Statt der üblichen Gummifische mit breitem Tellerschwanz kommen Slow-Aktion-Gummis mit kleinen Schaufeln oder V-Schwänzen zum Einsatz. Meine fünf Favoriten sind der Slug-Go von Lunker City, der Fin-S von Lunker City, der Fork Tail von Fox RAGE, der Pro Shad von Fox RAGE und der Giant Shad von AA-Worms. Die ideale Länge liegt bei 15 bis 23 cm (5,5‘‘ bis 9‘‘). Die Gummis werden am Grund mit einem kurzen aber kräftigen Ruck in Bewegung gesetzt und pendeln dann darüber aus. Dieses ruckartige „Starten“ des Köders ist besonders beim Hecht wichtig, denn nur so schaukeln die weichen, langen Körper nach und erzeugen ihren unwiderstehlichen Reiz.

Schlank und rank müssen sie sein, die perfekten Gummis für den Winterhecht.
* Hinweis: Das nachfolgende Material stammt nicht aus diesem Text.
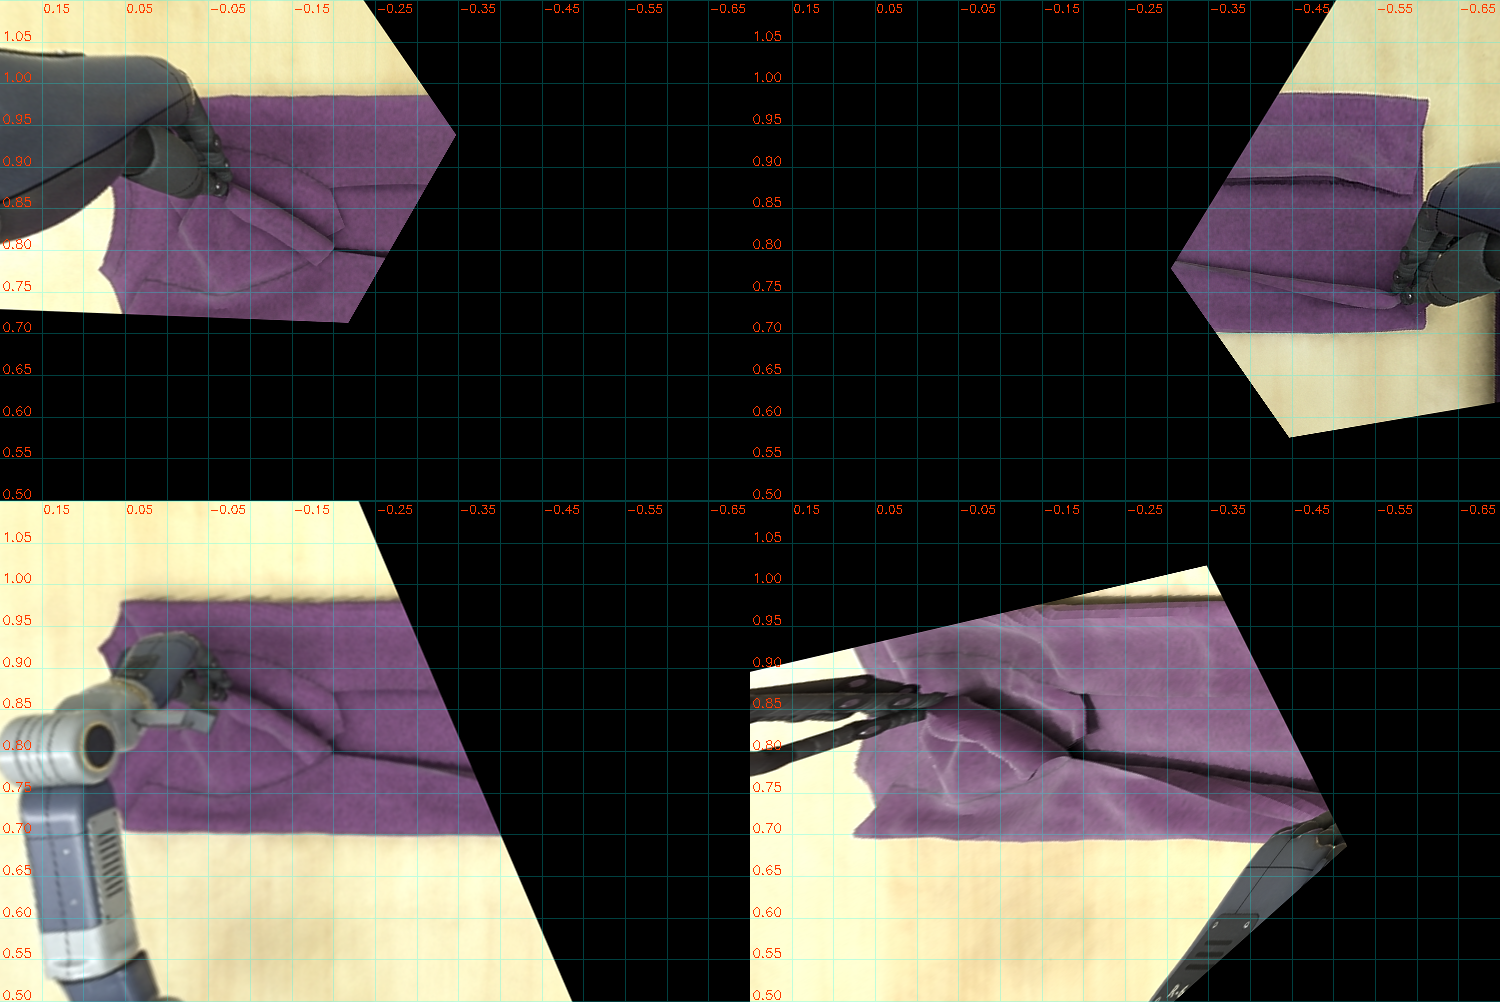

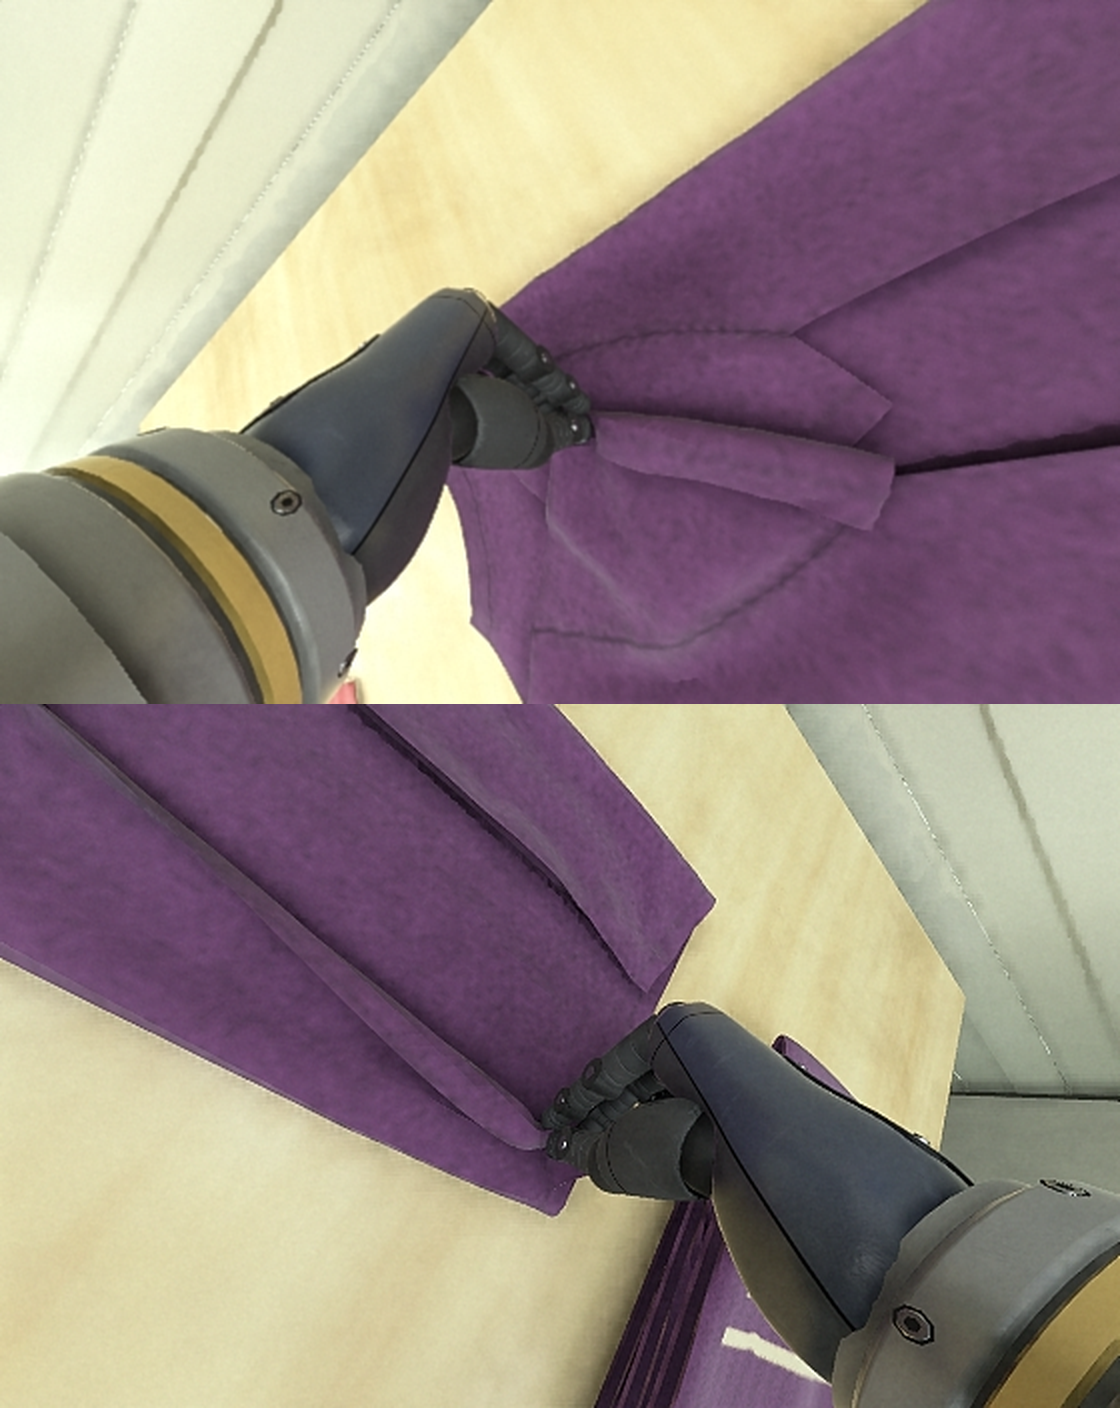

Da wir möglichst senkrecht fischen wollen, muss der Köder rasch zum Grund. Optimal ist hier der Rundkopf. Er sinkt er am schnellsten und hält den Gummifisch während der „Ausschwingphase“ am besten in der Waagerechten. Das optimale Gewicht für Angeltiefen von 10 bis 15 m ist 30 g, wenn’s tiefer ist, nehme ich 40-g-Köpfe. Jig-Haken mit kurzem Schenkel und weitem Bogen in den Größen 4/0 und 6/0 sind Garanten für die optimale Köderbewegung. Kommt es zu Fehlbissen, hilft ein Extradrilling am Stinger aus Stahl. Größe 4 reicht bei Gummis von 5,5‘‘ bis 7‘‘ völlig aus, bei längeren Gummifischen nehme ich Größe 2. Wichtig ist, dass der Drilling nicht im letzten Drittel des Gummiköders sitzen darf, ansonsten ist die gewünschte Aktion futsch. Es wird viel über Hardmono oder Fluorocarbon geredet, doch wirklich „hechtsicher“ ist nur ein Vorfach aus Stahl. Meines ist relativ fein (1×19 / 13 oder 18 kg) und 20 cm lang.

Extra-Tipp

Im Prinzip kann von jedem Boot vertikal gefischt werden. Es muss sich nur langsam und kontrolliert bewegen lassen. Erfolgreiche Vertikaler sind in der Lage, ihr Boot selbst bei starkem Seitenwind zentimetergenau auf einem Platz zu halten. Dabei ist ein stufenlos einstellbarer E-Motor von größtem Nutzen. Bei kräftiger Drift oder starkem Wind muss allerdings auch der stärkste E-Motor kapitulieren. Dann hilft nur der 4-Takter. Ein Driftsack erleichtert dem Motor die Arbeit, nimmt sie ihm aber nicht ab.